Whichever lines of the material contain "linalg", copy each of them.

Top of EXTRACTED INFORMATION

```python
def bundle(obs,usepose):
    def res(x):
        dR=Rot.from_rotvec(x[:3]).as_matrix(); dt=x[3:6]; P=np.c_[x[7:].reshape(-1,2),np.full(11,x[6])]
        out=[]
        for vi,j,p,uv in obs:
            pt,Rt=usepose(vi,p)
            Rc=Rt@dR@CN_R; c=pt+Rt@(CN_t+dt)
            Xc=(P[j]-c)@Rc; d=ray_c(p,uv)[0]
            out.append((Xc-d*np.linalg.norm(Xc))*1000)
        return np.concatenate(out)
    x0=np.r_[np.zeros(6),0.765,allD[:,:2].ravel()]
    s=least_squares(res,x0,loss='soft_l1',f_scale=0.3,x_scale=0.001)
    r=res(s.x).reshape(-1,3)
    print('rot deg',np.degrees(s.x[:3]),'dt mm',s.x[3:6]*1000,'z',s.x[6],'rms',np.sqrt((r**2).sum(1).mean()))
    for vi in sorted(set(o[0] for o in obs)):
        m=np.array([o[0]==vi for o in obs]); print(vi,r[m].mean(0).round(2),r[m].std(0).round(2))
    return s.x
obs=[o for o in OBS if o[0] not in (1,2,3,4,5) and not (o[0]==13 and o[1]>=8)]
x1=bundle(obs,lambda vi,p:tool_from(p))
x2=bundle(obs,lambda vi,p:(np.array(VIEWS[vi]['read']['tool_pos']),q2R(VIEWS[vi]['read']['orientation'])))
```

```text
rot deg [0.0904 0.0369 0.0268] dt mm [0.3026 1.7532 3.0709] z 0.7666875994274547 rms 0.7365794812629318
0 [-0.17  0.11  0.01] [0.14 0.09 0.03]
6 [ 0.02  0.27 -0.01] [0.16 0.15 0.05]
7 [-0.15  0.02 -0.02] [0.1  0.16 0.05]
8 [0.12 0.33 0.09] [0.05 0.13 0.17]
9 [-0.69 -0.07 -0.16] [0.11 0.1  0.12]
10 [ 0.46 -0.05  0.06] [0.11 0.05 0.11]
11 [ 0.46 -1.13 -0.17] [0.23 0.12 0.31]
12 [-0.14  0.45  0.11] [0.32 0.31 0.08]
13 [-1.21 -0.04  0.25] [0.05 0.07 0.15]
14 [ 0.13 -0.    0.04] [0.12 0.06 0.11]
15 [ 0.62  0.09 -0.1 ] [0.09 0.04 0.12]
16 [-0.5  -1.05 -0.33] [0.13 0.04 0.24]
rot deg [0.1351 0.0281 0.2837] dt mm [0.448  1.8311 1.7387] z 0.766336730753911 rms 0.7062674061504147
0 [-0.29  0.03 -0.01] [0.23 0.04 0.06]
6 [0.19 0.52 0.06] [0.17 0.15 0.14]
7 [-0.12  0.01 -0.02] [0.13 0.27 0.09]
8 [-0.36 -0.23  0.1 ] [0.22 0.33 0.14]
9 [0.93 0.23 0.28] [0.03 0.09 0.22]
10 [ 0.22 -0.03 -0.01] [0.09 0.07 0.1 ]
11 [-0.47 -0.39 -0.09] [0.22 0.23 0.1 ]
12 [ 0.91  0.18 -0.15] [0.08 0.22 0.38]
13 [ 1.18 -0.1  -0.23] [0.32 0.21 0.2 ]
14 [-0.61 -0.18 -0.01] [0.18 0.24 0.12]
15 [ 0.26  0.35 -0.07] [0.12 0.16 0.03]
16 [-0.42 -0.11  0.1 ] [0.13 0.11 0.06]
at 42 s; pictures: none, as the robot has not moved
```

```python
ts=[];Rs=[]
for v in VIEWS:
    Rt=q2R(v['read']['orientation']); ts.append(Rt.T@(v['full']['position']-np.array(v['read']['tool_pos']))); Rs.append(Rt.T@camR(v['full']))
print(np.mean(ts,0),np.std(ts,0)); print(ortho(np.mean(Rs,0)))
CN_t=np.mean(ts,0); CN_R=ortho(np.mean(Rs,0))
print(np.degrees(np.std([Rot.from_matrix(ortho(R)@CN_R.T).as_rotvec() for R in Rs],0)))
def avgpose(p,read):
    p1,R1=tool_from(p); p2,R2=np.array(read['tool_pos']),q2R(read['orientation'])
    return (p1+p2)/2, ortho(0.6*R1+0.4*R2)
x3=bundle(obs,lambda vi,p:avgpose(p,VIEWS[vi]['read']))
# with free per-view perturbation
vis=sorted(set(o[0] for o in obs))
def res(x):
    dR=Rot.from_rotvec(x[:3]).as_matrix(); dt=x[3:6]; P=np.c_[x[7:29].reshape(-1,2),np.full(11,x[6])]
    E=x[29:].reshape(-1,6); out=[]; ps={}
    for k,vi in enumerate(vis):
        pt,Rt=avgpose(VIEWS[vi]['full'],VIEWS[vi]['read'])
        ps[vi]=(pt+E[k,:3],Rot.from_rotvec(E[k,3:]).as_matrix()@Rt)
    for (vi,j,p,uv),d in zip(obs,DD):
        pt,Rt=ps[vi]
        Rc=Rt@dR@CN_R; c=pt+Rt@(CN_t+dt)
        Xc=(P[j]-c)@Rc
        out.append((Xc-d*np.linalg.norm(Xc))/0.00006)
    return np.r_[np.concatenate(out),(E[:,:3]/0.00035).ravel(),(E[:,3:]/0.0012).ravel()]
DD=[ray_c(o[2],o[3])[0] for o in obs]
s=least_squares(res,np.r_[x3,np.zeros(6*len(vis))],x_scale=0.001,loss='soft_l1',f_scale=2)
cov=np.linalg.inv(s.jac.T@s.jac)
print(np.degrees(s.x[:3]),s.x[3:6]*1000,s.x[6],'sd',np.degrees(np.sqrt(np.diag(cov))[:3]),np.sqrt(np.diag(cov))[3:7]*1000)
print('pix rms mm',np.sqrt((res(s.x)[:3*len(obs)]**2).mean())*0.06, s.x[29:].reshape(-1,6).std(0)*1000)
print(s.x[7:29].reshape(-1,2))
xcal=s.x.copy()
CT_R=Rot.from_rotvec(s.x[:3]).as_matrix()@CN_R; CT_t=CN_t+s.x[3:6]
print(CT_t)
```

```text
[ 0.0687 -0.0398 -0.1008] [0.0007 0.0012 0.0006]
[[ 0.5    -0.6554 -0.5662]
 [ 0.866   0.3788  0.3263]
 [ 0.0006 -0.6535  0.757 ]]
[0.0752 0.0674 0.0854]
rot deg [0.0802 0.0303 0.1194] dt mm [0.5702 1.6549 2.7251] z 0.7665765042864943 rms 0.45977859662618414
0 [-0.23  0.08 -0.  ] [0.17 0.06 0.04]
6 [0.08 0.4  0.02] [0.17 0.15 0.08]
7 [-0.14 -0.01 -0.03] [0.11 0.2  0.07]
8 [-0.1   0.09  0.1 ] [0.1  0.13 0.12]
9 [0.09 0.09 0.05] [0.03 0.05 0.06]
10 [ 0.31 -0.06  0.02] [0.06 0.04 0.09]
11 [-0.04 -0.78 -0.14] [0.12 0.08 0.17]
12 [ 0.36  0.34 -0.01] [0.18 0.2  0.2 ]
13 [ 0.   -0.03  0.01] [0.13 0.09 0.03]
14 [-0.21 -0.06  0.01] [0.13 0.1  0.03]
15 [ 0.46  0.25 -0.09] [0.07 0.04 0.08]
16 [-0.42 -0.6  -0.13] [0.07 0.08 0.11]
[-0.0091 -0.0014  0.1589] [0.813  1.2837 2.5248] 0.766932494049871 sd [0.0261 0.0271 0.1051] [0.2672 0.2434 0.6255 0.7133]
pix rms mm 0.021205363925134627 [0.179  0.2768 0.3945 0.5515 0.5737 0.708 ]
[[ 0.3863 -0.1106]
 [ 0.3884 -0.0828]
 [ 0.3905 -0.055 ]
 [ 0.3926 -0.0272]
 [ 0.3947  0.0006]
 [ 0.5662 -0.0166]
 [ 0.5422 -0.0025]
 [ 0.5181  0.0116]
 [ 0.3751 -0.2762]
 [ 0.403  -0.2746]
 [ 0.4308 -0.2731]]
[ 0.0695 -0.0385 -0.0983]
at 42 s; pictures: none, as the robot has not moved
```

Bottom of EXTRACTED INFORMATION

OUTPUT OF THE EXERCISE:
            out.append((Xc-d*np.linalg.norm(Xc))*1000)
        out.append((Xc-d*np.linalg.norm(Xc))/0.00006)
cov=np.linalg.inv(s.jac.T@s.jac)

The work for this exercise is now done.